Но мистер Айрленд — иное дело; беды подкрадывались к нему незаметно, постепенно, так что он почти не замечал их приближения. В возрасте двадцати пяти лет после смерти отца он унаследовал его имущество. Энтузиазм, с которым молодой человек принял свое новое положение сквайра, тронул бы сердце самого холодного философа. Он задумал заняться сельским хозяйством, предполагал ввозить племенной скот с континента, даже собирался строить для своих арендаторов стандартные коттеджи. И все было бы прекрасно, если бы в оплату принимали добрые намерения, а не наличные деньги. Но тут-то и выяснилось, что мистер Айрленд-старший оставил поместье, обремененное долгами, а помимо того, само право наследования оказалось майоратным и отменить майорат не взялся бы никто, уж точно ни один адвокат в Англии. Тогда мистер Айрленд-младший отказался от своих проектов осушения болот и строительства коттеджей для арендаторов и удалился в Лондон проживать ренту.

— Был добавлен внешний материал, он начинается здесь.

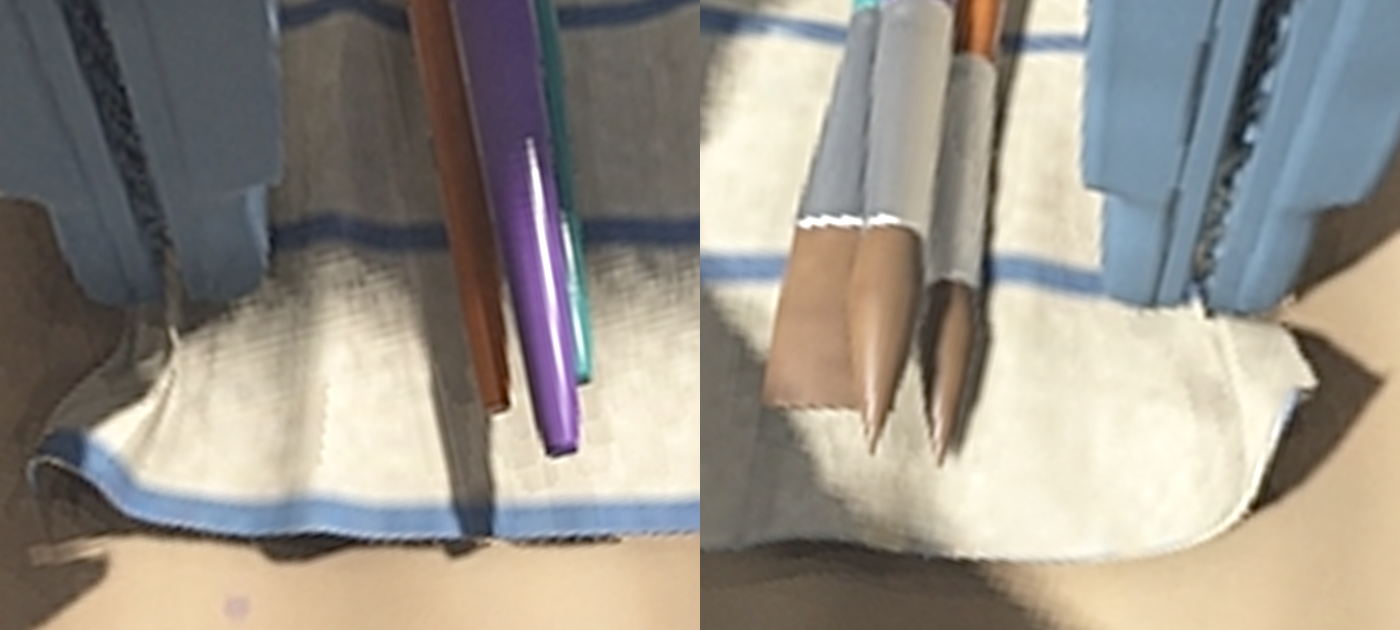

Тем не менее все это для молодого человека было бы неважным, сумей он преуспеть в главном. Чтобы появилась женщина, чьей руки стоило бы добиваться, которую он смог бы полюбить и которая ответила бы ему взаимностью. И это нерушимое чувство составило бы счастье и гордость всей его жизни. Такой идеал встречается нечасто, и с приближением свадьбы Генри льстил себя надеждой, что ему повезло. К тому времени мистеру Айрленду исполнилось тридцать лет: это был человек спокойный, выдержанный, расположенный к людям, примирившийся с тем, что его сельскохозяйственные прожекты пошли прахом, но решивший, что, как муж и отец, он все еще способен завоевать мир. Многие приходили к такому решению, и многие хотели бы к нему прийти. Увы, именно тут-то — в момент триумфа, когда свадебный экипаж осыпали цветками апельсинового дерева, — и начались настоящие беды мистера Айрленда.

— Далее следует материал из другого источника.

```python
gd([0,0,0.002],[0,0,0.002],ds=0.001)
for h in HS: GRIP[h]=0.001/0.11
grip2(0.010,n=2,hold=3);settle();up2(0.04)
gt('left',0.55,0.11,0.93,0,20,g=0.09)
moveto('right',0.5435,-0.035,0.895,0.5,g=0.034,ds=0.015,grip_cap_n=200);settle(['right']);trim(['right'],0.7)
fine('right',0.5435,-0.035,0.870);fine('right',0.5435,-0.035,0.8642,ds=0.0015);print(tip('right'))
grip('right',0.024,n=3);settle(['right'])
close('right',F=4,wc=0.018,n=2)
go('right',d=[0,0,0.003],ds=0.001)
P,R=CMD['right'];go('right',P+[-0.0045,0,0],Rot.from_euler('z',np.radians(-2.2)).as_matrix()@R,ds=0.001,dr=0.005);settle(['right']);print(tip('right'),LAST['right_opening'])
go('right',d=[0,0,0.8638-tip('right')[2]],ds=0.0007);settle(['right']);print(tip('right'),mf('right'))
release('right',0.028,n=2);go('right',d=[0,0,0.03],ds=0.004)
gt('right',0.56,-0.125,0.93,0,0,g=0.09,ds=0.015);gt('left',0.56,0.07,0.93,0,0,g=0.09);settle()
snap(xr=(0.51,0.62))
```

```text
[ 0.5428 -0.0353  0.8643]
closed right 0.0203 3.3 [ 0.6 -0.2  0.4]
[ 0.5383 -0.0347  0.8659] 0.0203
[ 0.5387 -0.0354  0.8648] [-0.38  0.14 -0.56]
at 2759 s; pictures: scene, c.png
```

Венчание состоялось в соборе Святого Георгия, на Ганновер-сквер, о нем сообщили в колонке светской хроники все популярные газеты (ибо мистер Айрленд хотел, чтобы мир знал, какой ему достался драгоценный приз). Его невеста, мисс Изабель Бразертон, была молодой женщиной лет двадцати трех, среднего роста, имела изящные манеры и густую копну каштановых волос, какие предпочитал Тициан. Отец ее — правда, ныне покойный — был литератором, но высшего разряда. К нему захаживал Диккенс, а дамы всячески зазывали его на свои приемы. Среди тех, кто нес гроб с его телом, был сам Теккерей, а принц, член королевской семьи, пожертвовал пять гиней в фонд посмертного издания произведений. В общем, в том, что касается положения невесты, мистер Айрленд считал, что все получилось лучше некуда.

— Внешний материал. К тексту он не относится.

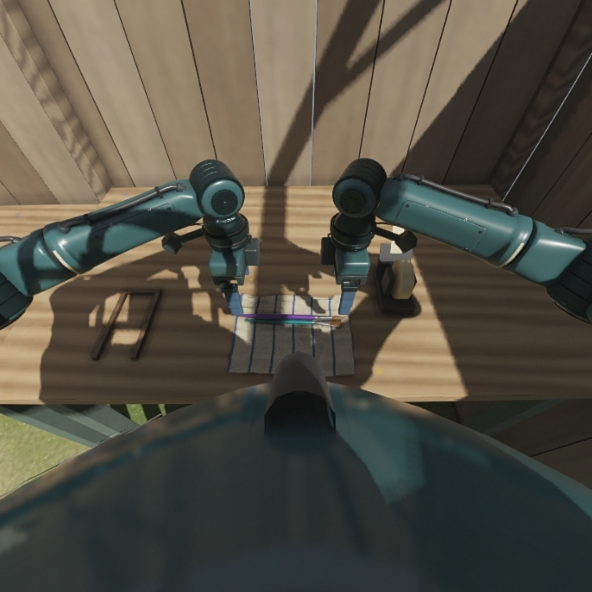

Брак — возможно, самый трудный предмет для описания. Кто возьмется утверждать, что мистер Бриф, судья Северного избирательного округа ее величества, гордый отец трех красавиц дочерей и обладатель элегантного, с лепниной особняка на Кенсингтон-сквер, — счастливый человек? А его Друзилла, в девичестве мисс Бейтс из Чима, дает ему все то, что только может дать мужу жена? С другой стороны, откуда нам знать — может, в дни, когда ее муж покидает дом и отправляется в свой Северный округ, миссис Бриф удаляется в спальню и льет горькие слезы по незадавшейся жизни? Так или иначе, мистер Айрленд, глядя на стоящую рядом с ним под венцом Изабель, считал себя счастливцем, а друзья, для которых его дом был всегда открыт, говорили, что ему повезло и что миссис Айрленд — это личность. И я склонен согласиться с ними. Видит Бог, есть женщины, для которых долг гостеприимства — пустая формальность. Они приглашают тебя к столу с таким же видом, с каким звенят флоринами в церкви, собираясь бросить монетку в блюдо для пожертвований. Но миссис Айрленд не из их числа. Сама она говорила не много, зато умела хорошо слушать, сохраняя при этом серьезность в сочетании с полной непринужденностью. Гости, которым пришлось отведать в ее доме бифштекс и выпить бокал кларета, уходили с чувством, что ужин удался на славу. Правда, если говорить об их женах, то не уверен, что в кругу дам миссис Айрленд пользовалась такой уж великой любовью. Была у нее привычка мягко, по-женски поддразнивать их, отпускать небольшие колкости, которые помнились много дольше, чем ее улыбки и гостеприимство.